Bruns R F, Fergus J H
Department of Pharmacology, Parke-Davis Pharmaceutical Research Division, Warner-Lambert Company, Ann Arbor, Michigan 48105.
Mol Pharmacol. 1990 Dec;38(6):939-49.
Several 2-amino-3-benzoylthiophenes were found to increase the binding of [3H]N6-cyclohexyladenosine to A1 adenosine receptors in rat brain membranes. Concentration-response curves were bell-shaped, with up to 45% stimulation of binding at 10 microM followed by inhibition at higher concentrations.
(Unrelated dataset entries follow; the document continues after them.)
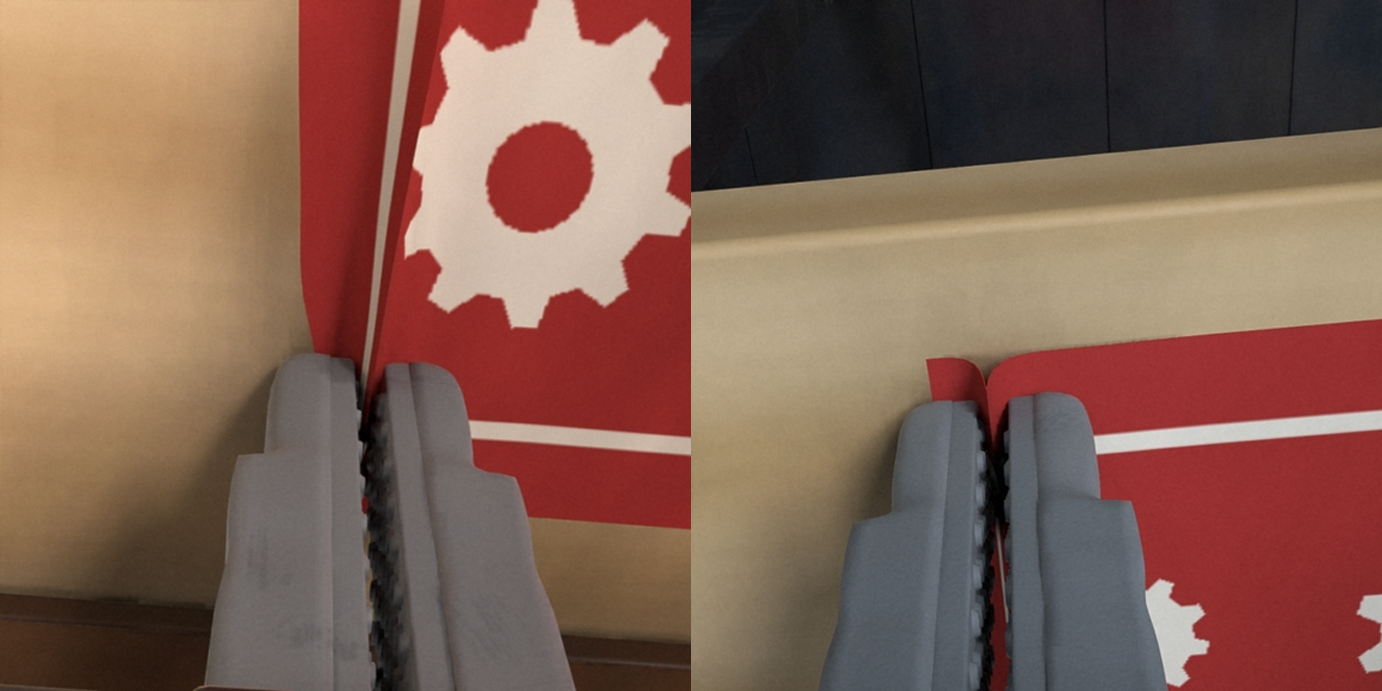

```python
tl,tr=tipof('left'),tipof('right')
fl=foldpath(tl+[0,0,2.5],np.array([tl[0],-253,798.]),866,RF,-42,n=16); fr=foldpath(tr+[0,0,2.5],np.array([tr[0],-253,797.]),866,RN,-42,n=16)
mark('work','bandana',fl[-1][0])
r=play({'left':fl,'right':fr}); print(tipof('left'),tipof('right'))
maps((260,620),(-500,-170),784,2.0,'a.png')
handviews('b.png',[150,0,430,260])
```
Because these compounds originated from a series of nonxanthine adenosine antagonists, the inhibition of binding was attributed to the presence of interfering adenosine antagonist activity. The compounds stimulated binding of several A1 agonist ligands but only inhibited binding of the A1 antagonist ligand [3H]8-cyclopentyl-1,3-dipropylxanthine, indicating that enhancement was specific for the agonist conformation of the receptor. The enhancement was also specific for the A1 receptor, because agonist binding to A2 adenosine, M2 muscarinic, alpha 2 adrenergic, and delta opiate receptors showed little or no enhancement. Uncoupling of the A1 receptor from the inhibitory guanine nucleotide-binding protein did not prevent enhancement. The enhancers slowed the dissociation of [3H]N6-cyclohexyladenosine from the A1 receptor, implying an allosteric mechanism of action. The inhibition of forskolin-stimulated cyclic AMP accumulation in FRTL-5 cells was employed as a functional index of A1 receptor activation. The enhancers caused up to 19-fold leftward shifts in the concentration-response curve for N6-cyclopentyladenosine and also caused up to 55% inhibition of cyclic AMP accumulation in the absence of agonist. The binding and functional results are consistent with a model in which the enhancers bind preferentially to the agonist conformation of the A1 receptor, thereby shifting the receptor equilibrium in favor of agonist binding. Adenosine enhancers may be useful for ischemia and other conditions involving local energy deficits. More generally, allosteric enhancers may provide a means for strengthening physiological control circuits in a variety of receptor systems.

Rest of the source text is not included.